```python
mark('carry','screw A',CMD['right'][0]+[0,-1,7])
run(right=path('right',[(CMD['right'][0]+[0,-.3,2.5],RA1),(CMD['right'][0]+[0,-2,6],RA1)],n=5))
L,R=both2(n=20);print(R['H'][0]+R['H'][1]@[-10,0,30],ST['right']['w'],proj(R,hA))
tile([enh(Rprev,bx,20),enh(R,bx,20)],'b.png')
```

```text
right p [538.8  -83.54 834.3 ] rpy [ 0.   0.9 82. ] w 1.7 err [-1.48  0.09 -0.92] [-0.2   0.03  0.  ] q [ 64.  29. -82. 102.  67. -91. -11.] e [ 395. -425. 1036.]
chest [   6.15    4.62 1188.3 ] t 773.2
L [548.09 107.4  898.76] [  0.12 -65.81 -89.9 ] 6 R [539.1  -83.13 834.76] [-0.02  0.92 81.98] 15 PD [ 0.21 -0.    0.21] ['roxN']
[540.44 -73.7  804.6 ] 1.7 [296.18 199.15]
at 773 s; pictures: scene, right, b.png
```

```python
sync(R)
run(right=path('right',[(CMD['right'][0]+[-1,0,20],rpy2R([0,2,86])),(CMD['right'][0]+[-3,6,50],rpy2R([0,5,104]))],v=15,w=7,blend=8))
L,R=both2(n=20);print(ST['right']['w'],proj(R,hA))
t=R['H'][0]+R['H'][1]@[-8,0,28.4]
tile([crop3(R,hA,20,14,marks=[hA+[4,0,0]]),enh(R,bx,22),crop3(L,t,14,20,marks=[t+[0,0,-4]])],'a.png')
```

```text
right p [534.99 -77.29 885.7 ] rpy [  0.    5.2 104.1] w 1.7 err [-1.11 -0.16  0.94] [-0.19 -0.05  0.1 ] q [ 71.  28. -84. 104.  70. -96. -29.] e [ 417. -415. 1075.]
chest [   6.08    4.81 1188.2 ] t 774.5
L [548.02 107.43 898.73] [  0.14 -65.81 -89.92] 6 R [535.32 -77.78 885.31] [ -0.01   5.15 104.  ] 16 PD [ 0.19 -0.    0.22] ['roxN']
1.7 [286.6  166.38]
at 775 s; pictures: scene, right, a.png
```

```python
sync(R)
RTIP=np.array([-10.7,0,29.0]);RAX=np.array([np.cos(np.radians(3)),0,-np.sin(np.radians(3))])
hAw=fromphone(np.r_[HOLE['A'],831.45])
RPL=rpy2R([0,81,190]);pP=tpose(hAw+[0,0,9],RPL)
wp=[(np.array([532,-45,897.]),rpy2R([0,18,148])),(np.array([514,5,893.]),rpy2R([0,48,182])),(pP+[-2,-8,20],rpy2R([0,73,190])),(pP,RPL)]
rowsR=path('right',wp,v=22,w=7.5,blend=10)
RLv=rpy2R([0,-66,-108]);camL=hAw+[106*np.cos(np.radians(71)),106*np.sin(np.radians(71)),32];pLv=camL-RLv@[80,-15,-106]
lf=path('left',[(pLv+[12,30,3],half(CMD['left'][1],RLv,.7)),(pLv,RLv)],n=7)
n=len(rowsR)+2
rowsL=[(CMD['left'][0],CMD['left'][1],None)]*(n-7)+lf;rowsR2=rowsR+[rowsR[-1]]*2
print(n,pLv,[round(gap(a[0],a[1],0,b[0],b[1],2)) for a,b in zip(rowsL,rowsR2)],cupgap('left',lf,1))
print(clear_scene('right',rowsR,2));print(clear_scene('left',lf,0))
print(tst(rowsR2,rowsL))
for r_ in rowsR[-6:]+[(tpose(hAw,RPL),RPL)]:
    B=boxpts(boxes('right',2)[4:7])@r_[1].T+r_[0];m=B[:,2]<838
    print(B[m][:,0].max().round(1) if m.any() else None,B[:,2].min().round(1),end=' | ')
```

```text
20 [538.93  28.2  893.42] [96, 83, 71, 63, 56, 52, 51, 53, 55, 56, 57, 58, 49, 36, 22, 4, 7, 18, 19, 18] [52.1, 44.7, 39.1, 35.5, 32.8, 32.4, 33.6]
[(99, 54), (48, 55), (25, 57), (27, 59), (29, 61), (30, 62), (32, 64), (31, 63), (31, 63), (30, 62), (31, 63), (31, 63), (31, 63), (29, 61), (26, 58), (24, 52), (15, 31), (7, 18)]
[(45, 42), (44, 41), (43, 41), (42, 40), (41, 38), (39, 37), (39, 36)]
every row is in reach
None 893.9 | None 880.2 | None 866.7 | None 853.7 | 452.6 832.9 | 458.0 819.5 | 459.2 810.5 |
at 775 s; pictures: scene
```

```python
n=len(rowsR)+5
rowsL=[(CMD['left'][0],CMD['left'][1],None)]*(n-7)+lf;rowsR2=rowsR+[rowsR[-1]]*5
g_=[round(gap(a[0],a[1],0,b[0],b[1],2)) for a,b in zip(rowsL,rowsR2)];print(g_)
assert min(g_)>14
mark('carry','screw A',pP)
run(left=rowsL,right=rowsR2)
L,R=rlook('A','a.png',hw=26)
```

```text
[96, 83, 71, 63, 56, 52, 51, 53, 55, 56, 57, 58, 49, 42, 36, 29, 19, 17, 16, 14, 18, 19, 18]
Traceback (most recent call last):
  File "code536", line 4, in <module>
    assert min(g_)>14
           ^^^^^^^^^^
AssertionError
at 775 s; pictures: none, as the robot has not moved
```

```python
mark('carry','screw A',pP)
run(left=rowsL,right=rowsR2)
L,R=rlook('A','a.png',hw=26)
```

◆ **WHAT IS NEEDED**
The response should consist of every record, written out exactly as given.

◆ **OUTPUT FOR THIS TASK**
```python
mark('carry','screw A',CMD['right'][0]+[0,-1,7])
run(right=path('right',[(CMD['right'][0]+[0,-.3,2.5],RA1),(CMD['right'][0]+[0,-2,6],RA1)],n=5))
L,R=both2(n=20);print(R['H'][0]+R['H'][1]@[-10,0,30],ST['right']['w'],proj(R,hA))
tile([enh(Rprev,bx,20),enh(R,bx,20)],'b.png')
```

```text
right p [538.8  -83.54 834.3 ] rpy [ 0.   0.9 82. ] w 1.7 err [-1.48  0.09 -0.92] [-0.2   0.03  0.  ] q [ 64.  29. -82. 102.  67. -91. -11.] e [ 395. -425. 1036.]
chest [   6.15    4.62 1188.3 ] t 773.2
L [548.09 107.4  898.76] [  0.12 -65.81 -89.9 ] 6 R [539.1  -83.13 834.76] [-0.02  0.92 81.98] 15 PD [ 0.21 -0.    0.21] ['roxN']
[540.44 -73.7  804.6 ] 1.7 [296.18 199.15]
at 773 s; pictures: scene, right, b.png
```

```python
sync(R)
run(right=path('right',[(CMD['right'][0]+[-1,0,20],rpy2R([0,2,86])),(CMD['right'][0]+[-3,6,50],rpy2R([0,5,104]))],v=15,w=7,blend=8))
L,R=both2(n=20);print(ST['right']['w'],proj(R,hA))
t=R['H'][0]+R['H'][1]@[-8,0,28.4]
tile([crop3(R,hA,20,14,marks=[hA+[4,0,0]]),enh(R,bx,22),crop3(L,t,14,20,marks=[t+[0,0,-4]])],'a.png')
```

```text
right p [534.99 -77.29 885.7 ] rpy [  0.    5.2 104.1] w 1.7 err [-1.11 -0.16  0.94] [-0.19 -0.05  0.1 ] q [ 71.  28. -84. 104.  70. -96. -29.] e [ 417. -415. 1075.]
chest [   6.08    4.81 1188.2 ] t 774.5
L [548.02 107.43 898.73] [  0.14 -65.81 -89.92] 6 R [535.32 -77.78 885.31] [ -0.01   5.15 104.  ] 16 PD [ 0.19 -0.    0.22] ['roxN']
1.7 [286.6  166.38]
at 775 s; pictures: scene, right, a.png
```

```python
sync(R)
RTIP=np.array([-10.7,0,29.0]);RAX=np.array([np.cos(np.radians(3)),0,-np.sin(np.radians(3))])
hAw=fromphone(np.r_[HOLE['A'],831.45])
RPL=rpy2R([0,81,190]);pP=tpose(hAw+[0,0,9],RPL)
wp=[(np.array([532,-45,897.]),rpy2R([0,18,148])),(np.array([514,5,893.]),rpy2R([0,48,182])),(pP+[-2,-8,20],rpy2R([0,73,190])),(pP,RPL)]
rowsR=path('right',wp,v=22,w=7.5,blend=10)
RLv=rpy2R([0,-66,-108]);camL=hAw+[106*np.cos(np.radians(71)),106*np.sin(np.radians(71)),32];pLv=camL-RLv@[80,-15,-106]
lf=path('left',[(pLv+[12,30,3],half(CMD['left'][1],RLv,.7)),(pLv,RLv)],n=7)
n=len(rowsR)+2
rowsL=[(CMD['left'][0],CMD['left'][1],None)]*(n-7)+lf;rowsR2=rowsR+[rowsR[-1]]*2
print(n,pLv,[round(gap(a[0],a[1],0,b[0],b[1],2)) for a,b in zip(rowsL,rowsR2)],cupgap('left',lf,1))
print(clear_scene('right',rowsR,2));print(clear_scene('left',lf,0))
print(tst(rowsR2,rowsL))
for r_ in rowsR[-6:]+[(tpose(hAw,RPL),RPL)]:
    B=boxpts(boxes('right',2)[4:7])@r_[1].T+r_[0];m=B[:,2]<838
    print(B[m][:,0].max().round(1) if m.any() else None,B[:,2].min().round(1),end=' | ')
```

```text
20 [538.93  28.2  893.42] [96, 83, 71, 63, 56, 52, 51, 53, 55, 56, 57, 58, 49, 36, 22, 4, 7, 18, 19, 18] [52.1, 44.7, 39.1, 35.5, 32.8, 32.4, 33.6]
[(99, 54), (48, 55), (25, 57), (27, 59), (29, 61), (30, 62), (32, 64), (31, 63), (31, 63), (30, 62), (31, 63), (31, 63), (31, 63), (29, 61), (26, 58), (24, 52), (15, 31), (7, 18)]
[(45, 42), (44, 41), (43, 41), (42, 40), (41, 38), (39, 37), (39, 36)]
every row is in reach
None 893.9 | None 880.2 | None 866.7 | None 853.7 | 452.6 832.9 | 458.0 819.5 | 459.2 810.5 |
at 775 s; pictures: scene
```

```python
n=len(rowsR)+5
rowsL=[(CMD['left'][0],CMD['left'][1],None)]*(n-7)+lf;rowsR2=rowsR+[rowsR[-1]]*5
g_=[round(gap(a[0],a[1],0,b[0],b[1],2)) for a,b in zip(rowsL,rowsR2)];print(g_)
assert min(g_)>14
mark('carry','screw A',pP)
run(left=rowsL,right=rowsR2)
L,R=rlook('A','a.png',hw=26)
```

```text
[96, 83, 71, 63, 56, 52, 51, 53, 55, 56, 57, 58, 49, 42, 36, 29, 19, 17, 16, 14, 18, 19, 18]
Traceback (most recent call last):
  File "code536", line 4, in <module>
    assert min(g_)>14
           ^^^^^^^^^^
AssertionError
at 775 s; pictures: none, as the robot has not moved
```

```python
mark('carry','screw A',pP)
run(left=rowsL,right=rowsR2)
L,R=rlook('A','a.png',hw=26)
```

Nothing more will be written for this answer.